Portland, Oregon is a miserable goddamn town. A foul pit of quicksand that grips you the moment you slip and land there, eating away at your organs until you’ve turned to dust. Struggling will only pull you deeper, drive you to love madness, hate yourself, rip away at your own skin and spit out those old bones that once held you up, now too brittle to stand in the wind, like a tower of sand. The men are pedophiles, the women are whores, the children are stupid punks, the streets smell like hot piss at high-noon and everyone is out to slice your throat open while you sleep, take your hard-earned money and turn it into a bad habit—your very own vice, because that’s what everyone does here, once they’ve come into the gauntlet. Suits and students and pigs and preachers are no exception. Nose candy, racing machines, sex wizards, morning whiskey, blood ‘n’ guts ‘n’ shame junkies—it’s all here, in full, living color, just around every corner, at any time of day or night—like sending away Kix box tops and getting back real bazookas!
I’m a doomed writer. Nothing works, it all comes out the same. Sad shit, weird shit, awful shit, dull shit. It’s all page filler—pretty words and exhaustive details, designed to grab you, excite you and trick you into thinking that it all means something. I can tell you with great confidence that this is an illusion put together of glass strings, woven by the voice of clever manipulation.

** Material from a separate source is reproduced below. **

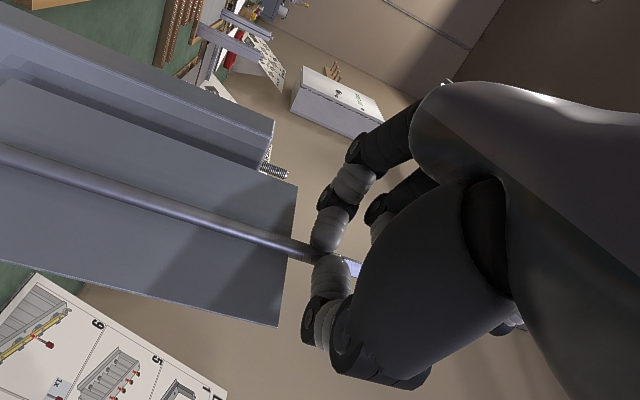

Somewhere along the wire, I find mysterious meaning in this weird calling— the gift of a wordsmith, hands blessed with a unique autonomy of their own and a thirst for creation that ceases only with sleep and death.
I am not even a writer. This instrument is electrified, moving along a dexterous track all its own. Give your praise to this pen for whatever sick poetry it may produce—I am only the vessel for its feverish workings—a dedicated host conduit, good only for a warm brain and muscles to let the ink go. I am not a writer, only a shell of circumstantial synapses, to meet my purpose as a scribe slave to some anxious pen, with too much goddamn nonsense to tell whoever cares to listen. It’s time again for coffee, for smokes, for the Next Best Thing...never mind the silly shitshow down the way—there’s WORK to do.

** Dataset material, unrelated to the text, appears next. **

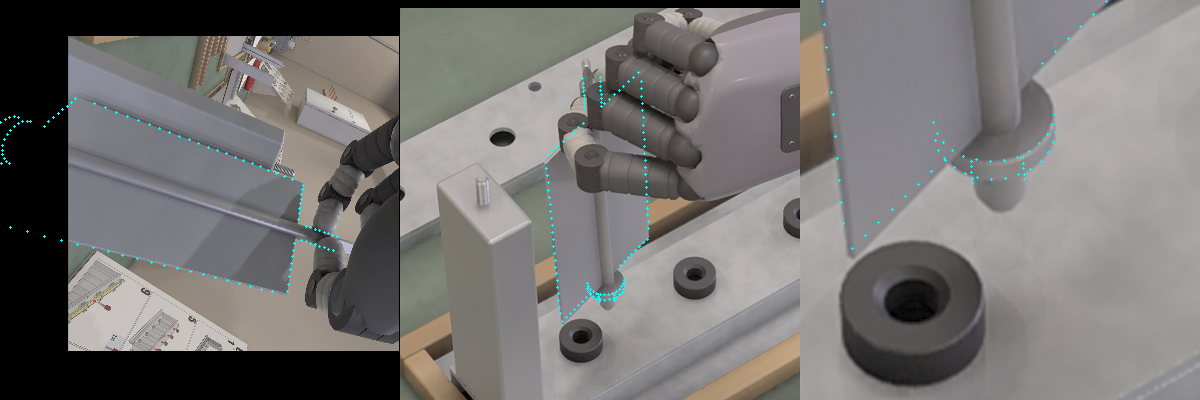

It’s a damn shame that I won’t get around to it today and I doubt that I’ll get to it tomorrow either. Some sick impulse tells me to procrastinate again. No sleep and binge writing when the mood strikes—overtones of misery and loathing, last minute panic runs to get your shit done between trips out for more booze, cigarettes, and senseless arguments with yourself, just for fun, in the presence of weirdos that will never understand your mannerisms. "Sloppy," they say. "How unprofessional," they say. "Those degenerate bums just want an excuse to burn the goddamn world down!" they say. I can’t pretend that I don’t agree, though. Sloppy, unprofessional, degenerate—my kind of people. A drunken army of loonies and hopeless reprobates, clinging onto the underbelly of some supposed "American Dream" that has still yet to surface. It’d be critically dangerous to the well-orchestrated system of self-made entrepreneurship, to let your kind in on the big secret: that any burnt-out freak with half a brain can do it...but, don’t tell the lowlifes—they’ll blow up the scene. Writers-for-hire, with no apparent moral compass, skewed ethics and nothing better to do than to stir up provocative commotion, among the hearts of those who feed us the sick subjects upon which to put words.
For this monotony, I’ve found a few temporary reliefs—rampant substance abuse, wild sex at bus stops, unhinged passion and weird music (to either calm the nerves or agitate them, depending). Throw in some booze for an additional layer of liquidity—a crucial evil for anyone who intends to "make it." Such sultry passages of ink spill away from these crooked fingertips, like a pen dancing to utter madness—odd attention to the fine detail of every magnificent stroke, a carnivorous taste for insanity like a fang-tip pen, coated in poison and ready to freeze its readers’ veins with venomous truths.
This obsession with the creation of macabre prose has become my sickest pleasure—a far greater rush than heroin, cumming in strangers’ mouths, coming near death by the misguided hands of a once-lover or than orbiting yourself at mach five...when it all gets too ugly, become a writer. At least then, your sad truths put into colorful poetry will metamorphose into a wilted rose, in the eyes of depraved and hopeless romantics—some tasteful veneer of pulchritude within the ruins of our own despondency. Another narrow glimmer of hope that, for just a moment, appears greater than the oppressive illness of the human condition—a smile in the face of pure darkness and the realization that you are powerless to its chaotic machinations, so you’d better grab a beer and get comfortable.